NS-2 CMU Trace Analysis
Ns-2 has two options to generate traces with different fomats. Basically, you could use
$ns use-newtrace
to create the new follow and the itemized clarification could be found in Ns Manual. A decent reference about the follow is the ns-2 wiki page. See: http://nsnam.isi.edu/nsnam/index.php/NS-2_Trace_FormatsBy default, old trace format is used. The source code ./trace/cmu-trace.cc needs to be read to understand it completely.

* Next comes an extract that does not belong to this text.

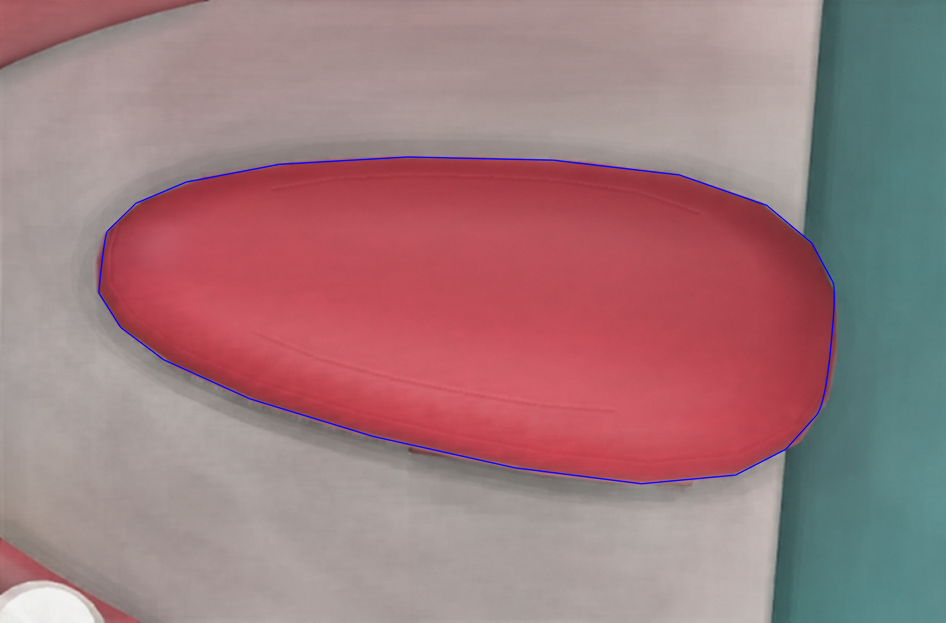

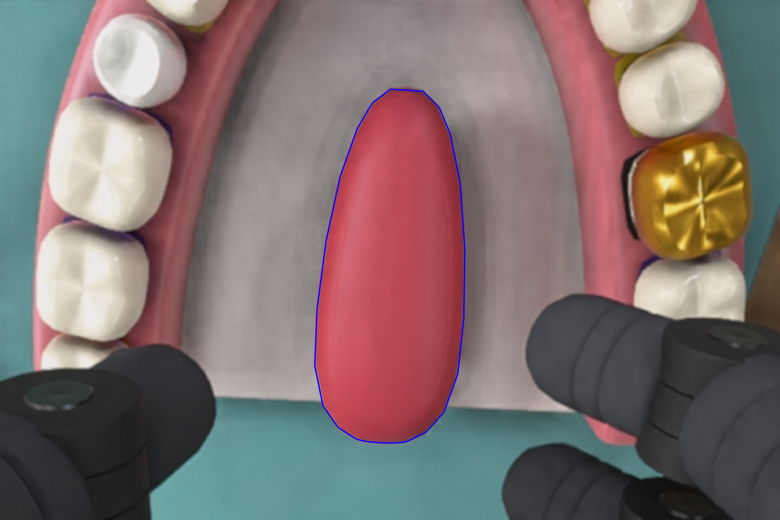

For instance, the function format_ip will explain the trace of IP part.
void
CMUTrace::format_ip(Packet *p, int offset)
{
struct hdr_cmn *ch = HDR_CMN(p);
struct hdr_ip *ih = HDR_IP(p);
// hack the IP address to convert pkt format to hostid format
// for now until port ids are removed from IP address. -Padma.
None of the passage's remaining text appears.